HOLDERS OF SHARES MUST TENDER THEIR SHARES AND PROVIDE THEIR CONSENTS AT OR
PRIOR TO 12:00 NOON, NEW YORK CITY TIME, ON MAY 18, 2001, UNLESS EXTENDED (SUCH
DATE, AS THE SAME MAY BE EXTENDED, THE "CONSENT DATE") IN ORDER TO RECEIVE THE
OFFER CONSIDERATION AND THE CONSENT PAYMENT. THIS OFFER WILL EXPIRE AT 12:00
NOON, NEW YORK CITY TIME, ON JUNE 26, 2001, UNLESS EXTENDED (SUCH DATE, AS THE
SAME MAY BE EXTENDED, THE "EXPIRATION DATE"). HOLDERS OF SHARES MUST TENDER
THEIR SHARES AND PROVIDE THEIR CONSENTS AT OR PRIOR TO THE EXPIRATION DATE IN
ORDER TO RECEIVE THE OFFER CONSIDERATION. TENDERED SHARES MAY BE WITHDRAWN AND
CONSENTS MAY BE REVOKED AT ANY TIME AT OR PRIOR TO THE EXPIRATION DATE, BUT NOT
THEREAFTER, UNLESS REQUIRED BY APPLICABLE LAW. THE COMPANY INTENDS TO EXTEND THE
OFFER, IF NECESSARY, SO THAT THE EXPIRATION DATE OCCURS NO EARLIER THAN FIVE
BUSINESS DAYS FOLLOWING THE CONSENT DATE.

                                                                     May 4, 2001

To Our Clients:

    Enclosed for your consideration are the Offer to Purchase for Cash and
Consent Solicitation Statement of Citadel Broadcasting Company, a Nevada
corporation (the "Company"), dated May 4, 2001 (the "Offer to Purchase") and the
accompanying Consent and Letter of Transmittal (the "Consent and Letter of
Transmittal") in connection with the offer by the Company to purchase for cash
(the "Offer"), upon the terms and subject to the conditions set forth in the
Offer to Purchase and in the Consent and Letter of Transmittal, all of the
outstanding shares (collectively, the "Shares") of 13 1/4% Series B Exchangeable
Preferred Stock of the Company (the "Preferred Stock"). In conjunction with the
Offer, the Company is soliciting (the "Consent Solicitation") consents (the
"Consents") to adopt the proposed amendments (the "Proposed Amendments") to the
Certificate of Designations for the Preferred Stock (the "Certificate of
Designations") as discussed in the Offer to Purchase.

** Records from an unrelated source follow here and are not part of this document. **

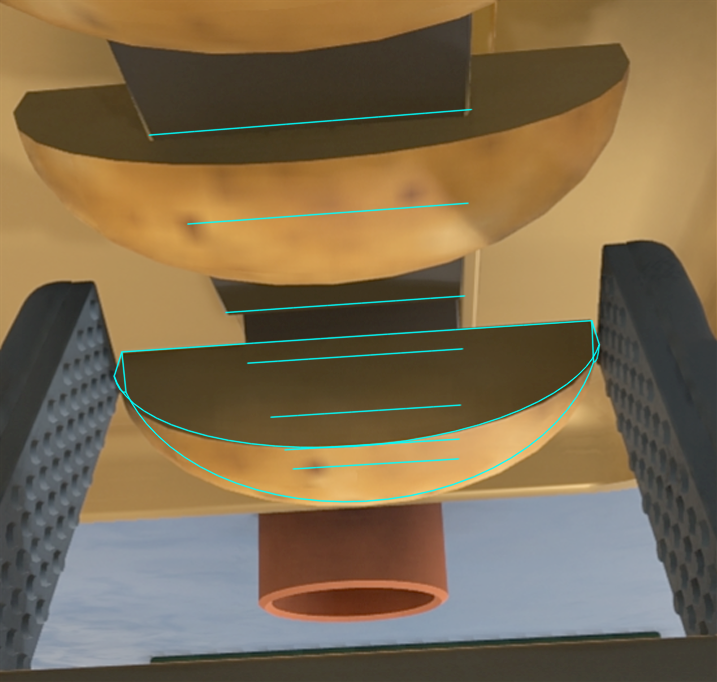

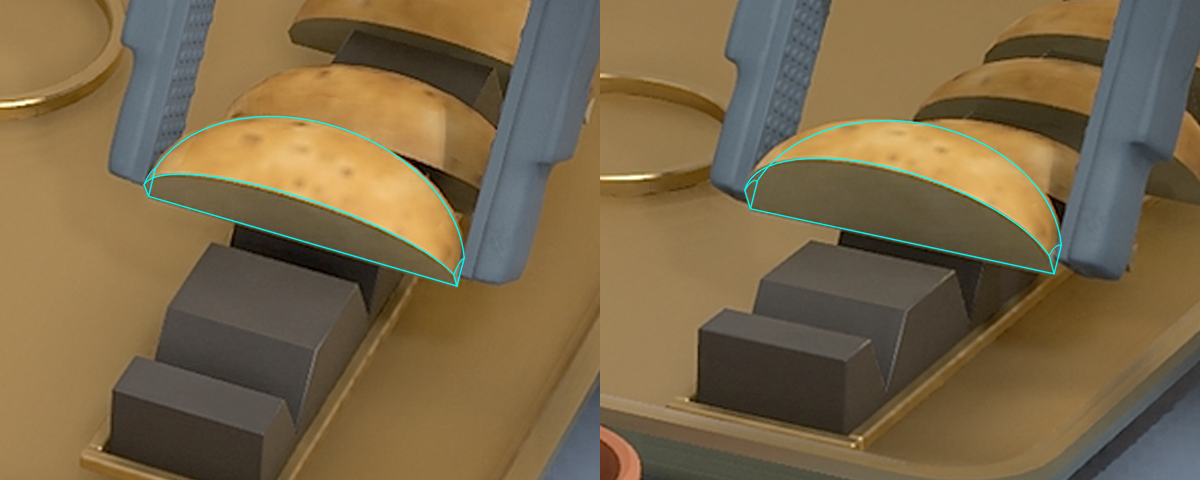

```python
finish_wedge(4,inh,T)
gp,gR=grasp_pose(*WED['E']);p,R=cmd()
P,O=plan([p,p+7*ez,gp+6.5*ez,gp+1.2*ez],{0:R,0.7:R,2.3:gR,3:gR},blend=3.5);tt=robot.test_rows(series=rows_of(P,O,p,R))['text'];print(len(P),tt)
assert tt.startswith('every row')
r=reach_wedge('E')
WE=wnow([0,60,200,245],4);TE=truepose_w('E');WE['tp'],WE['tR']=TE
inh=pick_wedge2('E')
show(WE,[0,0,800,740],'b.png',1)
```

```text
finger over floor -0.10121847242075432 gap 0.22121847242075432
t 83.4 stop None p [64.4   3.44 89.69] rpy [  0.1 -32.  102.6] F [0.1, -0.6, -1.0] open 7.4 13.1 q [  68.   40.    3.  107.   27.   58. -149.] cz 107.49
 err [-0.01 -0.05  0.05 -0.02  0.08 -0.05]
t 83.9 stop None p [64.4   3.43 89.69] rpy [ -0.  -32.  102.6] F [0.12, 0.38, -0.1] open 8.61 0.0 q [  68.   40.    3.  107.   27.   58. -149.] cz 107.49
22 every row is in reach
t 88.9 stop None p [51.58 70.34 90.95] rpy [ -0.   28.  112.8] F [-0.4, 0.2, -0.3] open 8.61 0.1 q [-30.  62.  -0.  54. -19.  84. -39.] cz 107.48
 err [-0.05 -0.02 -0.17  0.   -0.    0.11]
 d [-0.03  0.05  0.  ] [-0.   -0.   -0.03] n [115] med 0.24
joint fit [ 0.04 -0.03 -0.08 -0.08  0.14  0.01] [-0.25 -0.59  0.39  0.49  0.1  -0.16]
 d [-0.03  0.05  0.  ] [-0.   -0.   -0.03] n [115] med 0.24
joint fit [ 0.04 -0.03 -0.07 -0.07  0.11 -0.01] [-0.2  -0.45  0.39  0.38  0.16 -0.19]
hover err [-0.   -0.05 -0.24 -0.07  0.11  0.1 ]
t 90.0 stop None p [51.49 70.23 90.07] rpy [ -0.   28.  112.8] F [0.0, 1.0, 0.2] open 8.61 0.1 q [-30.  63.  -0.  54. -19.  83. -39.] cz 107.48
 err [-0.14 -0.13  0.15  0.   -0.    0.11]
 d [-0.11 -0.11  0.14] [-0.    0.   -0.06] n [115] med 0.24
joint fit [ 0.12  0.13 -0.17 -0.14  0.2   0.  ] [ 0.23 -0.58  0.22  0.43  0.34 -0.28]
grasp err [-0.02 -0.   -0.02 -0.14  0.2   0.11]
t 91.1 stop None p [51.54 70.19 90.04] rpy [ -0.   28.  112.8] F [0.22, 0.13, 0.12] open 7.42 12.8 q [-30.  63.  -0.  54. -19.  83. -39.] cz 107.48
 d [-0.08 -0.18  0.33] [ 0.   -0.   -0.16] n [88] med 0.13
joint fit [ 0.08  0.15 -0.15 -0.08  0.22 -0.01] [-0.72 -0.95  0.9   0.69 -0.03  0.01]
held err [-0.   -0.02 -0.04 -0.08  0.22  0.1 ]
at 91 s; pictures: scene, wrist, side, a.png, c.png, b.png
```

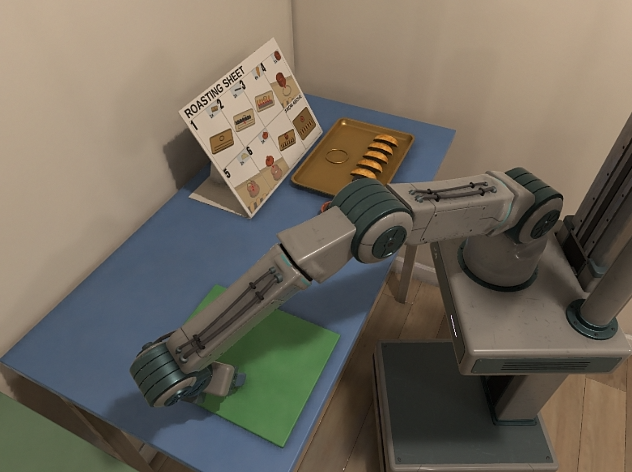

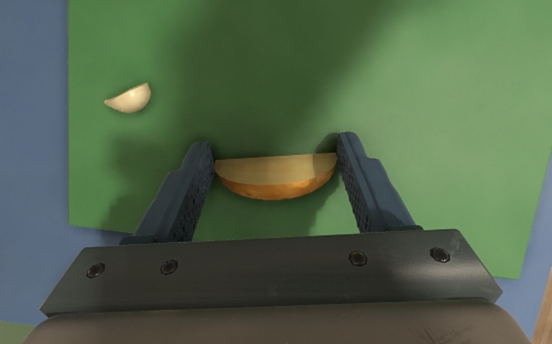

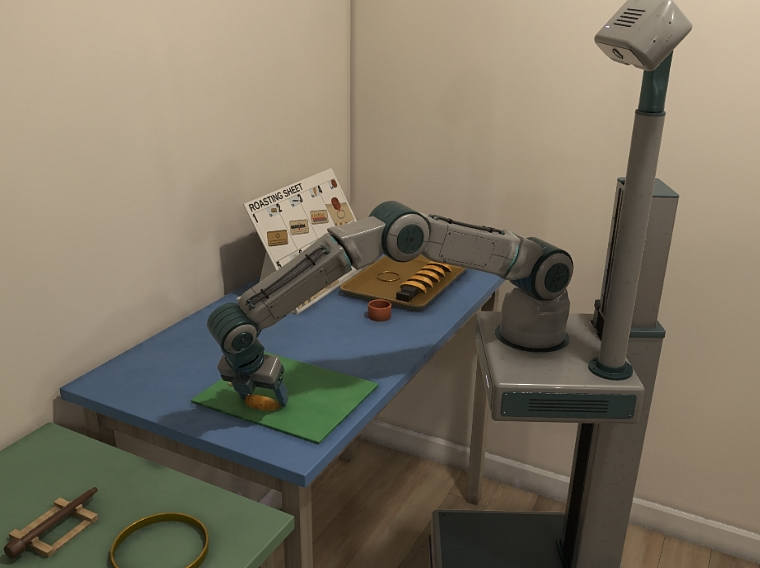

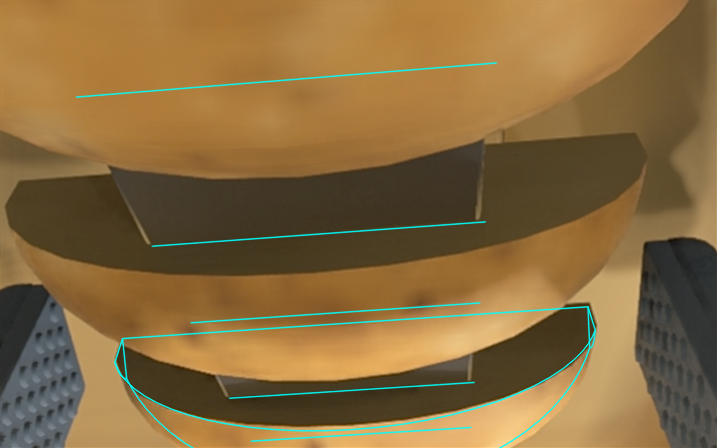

    The total offer consideration for Shares tendered pursuant to the Offer (the
"Offer Consideration") shall be the price (calculated as described in
Schedule I to the Offer to Purchase) equal to:

    - the present value, as of the payment date, of the dividends accruing from
      and including the payment date up to but not including January 1, 2002,
      the first date on which it is assumed that dividends will be paid in cash,
      determined on the basis of the Fixed Spread Yield (as defined below); PLUS

    - the present value, as of the payment date, of the dividends accruing from
      and including January 1, 2002, up to but not including July 1, 2002, the
      second date on which it is assumed that dividends will be paid in cash,
      determined on the basis of the Fixed Spread Yield; PLUS

    - the present value, as of the payment date, of the redemption payment on
      the earliest redemption date, which is 107.729% of the then effective
      liquidation preference per Share of Preferred Stock on July 1, 2002, which
      amount does not included accrued dividends payable on July 1, 2002,
      determined on the basis of the Fixed Spread Yield; DIVIDED BY

    - the aggregate number of Shares of Preferred Stock then outstanding; MINUS

    - the Consent Payment per Share of Preferred Stock.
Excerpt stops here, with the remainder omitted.